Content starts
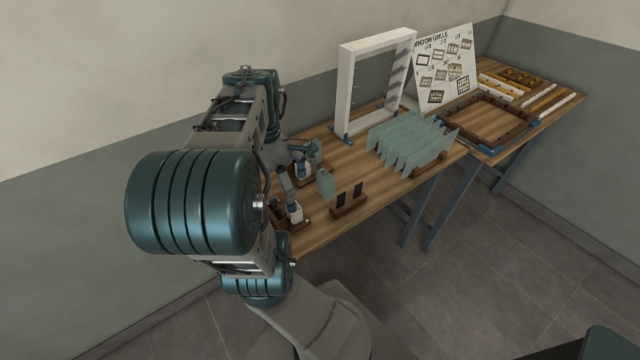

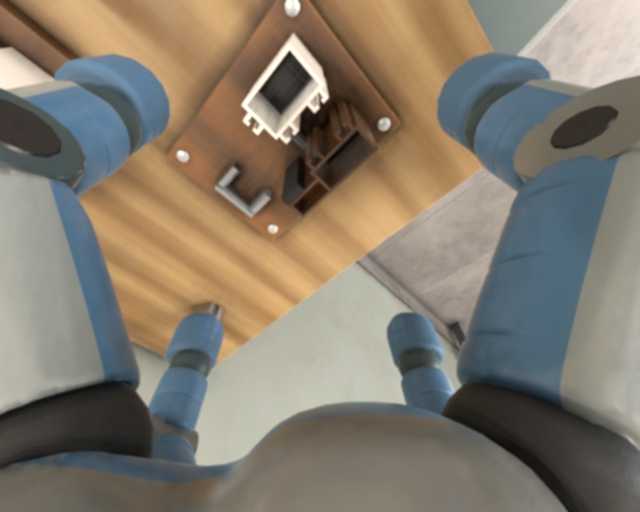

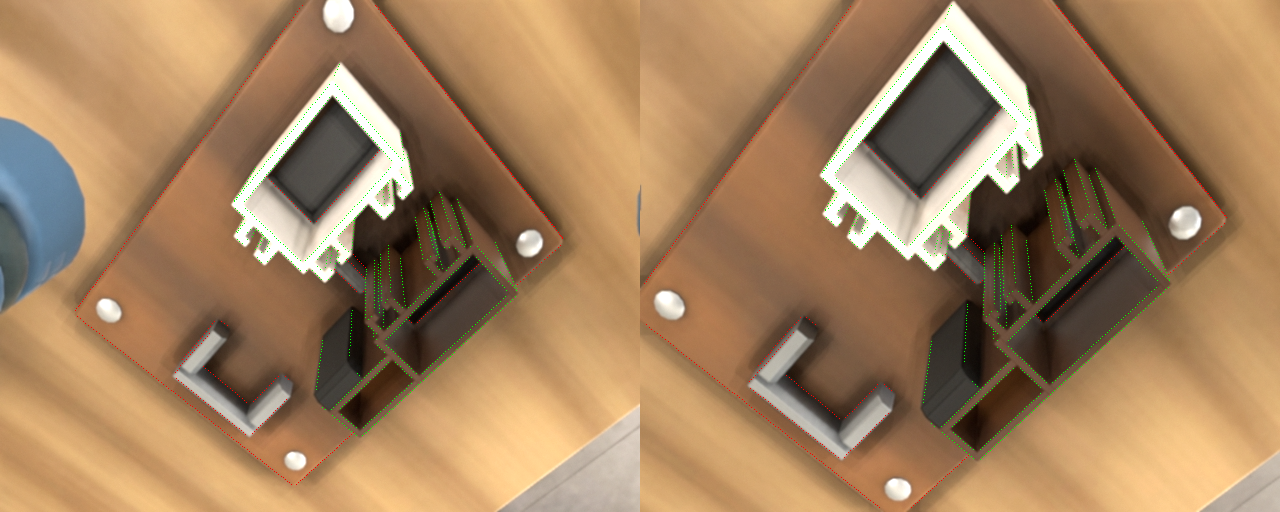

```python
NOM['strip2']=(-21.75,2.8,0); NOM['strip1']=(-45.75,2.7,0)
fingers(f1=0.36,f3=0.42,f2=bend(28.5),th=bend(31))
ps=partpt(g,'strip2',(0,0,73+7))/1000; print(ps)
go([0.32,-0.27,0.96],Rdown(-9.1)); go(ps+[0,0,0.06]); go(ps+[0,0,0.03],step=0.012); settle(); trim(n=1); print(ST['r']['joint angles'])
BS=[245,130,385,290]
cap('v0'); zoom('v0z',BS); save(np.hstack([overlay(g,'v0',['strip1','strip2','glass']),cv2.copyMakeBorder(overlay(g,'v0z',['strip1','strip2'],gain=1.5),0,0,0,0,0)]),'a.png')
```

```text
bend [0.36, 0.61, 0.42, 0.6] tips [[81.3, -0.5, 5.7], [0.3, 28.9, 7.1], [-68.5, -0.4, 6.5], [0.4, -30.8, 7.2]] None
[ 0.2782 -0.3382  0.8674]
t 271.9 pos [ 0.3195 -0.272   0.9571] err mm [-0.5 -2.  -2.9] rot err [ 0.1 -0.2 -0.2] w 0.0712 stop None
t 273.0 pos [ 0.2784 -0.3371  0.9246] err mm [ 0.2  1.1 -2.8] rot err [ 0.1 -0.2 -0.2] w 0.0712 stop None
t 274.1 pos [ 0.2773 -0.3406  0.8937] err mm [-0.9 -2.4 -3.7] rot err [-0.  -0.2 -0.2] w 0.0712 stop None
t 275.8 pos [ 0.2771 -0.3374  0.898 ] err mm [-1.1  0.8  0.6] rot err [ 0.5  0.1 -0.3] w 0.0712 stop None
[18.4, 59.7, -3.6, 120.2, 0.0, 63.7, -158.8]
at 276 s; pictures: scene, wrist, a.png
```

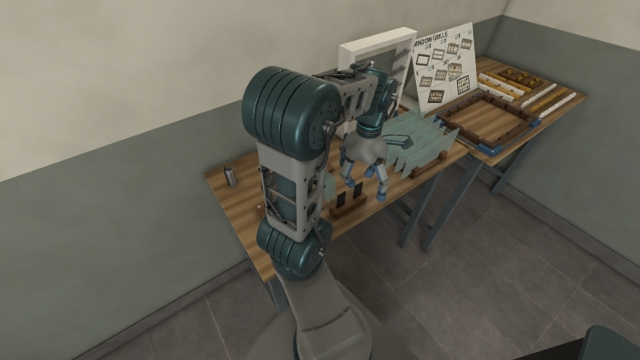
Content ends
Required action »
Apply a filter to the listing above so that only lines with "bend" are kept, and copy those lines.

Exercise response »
fingers(f1=0.36,f3=0.42,f2=bend(28.5),th=bend(31))
bend [0.36, 0.61, 0.42, 0.6] tips [[81.3, -0.5, 5.7], [0.3, 28.9, 7.1], [-68.5, -0.4, 6.5], [0.4, -30.8, 7.2]] None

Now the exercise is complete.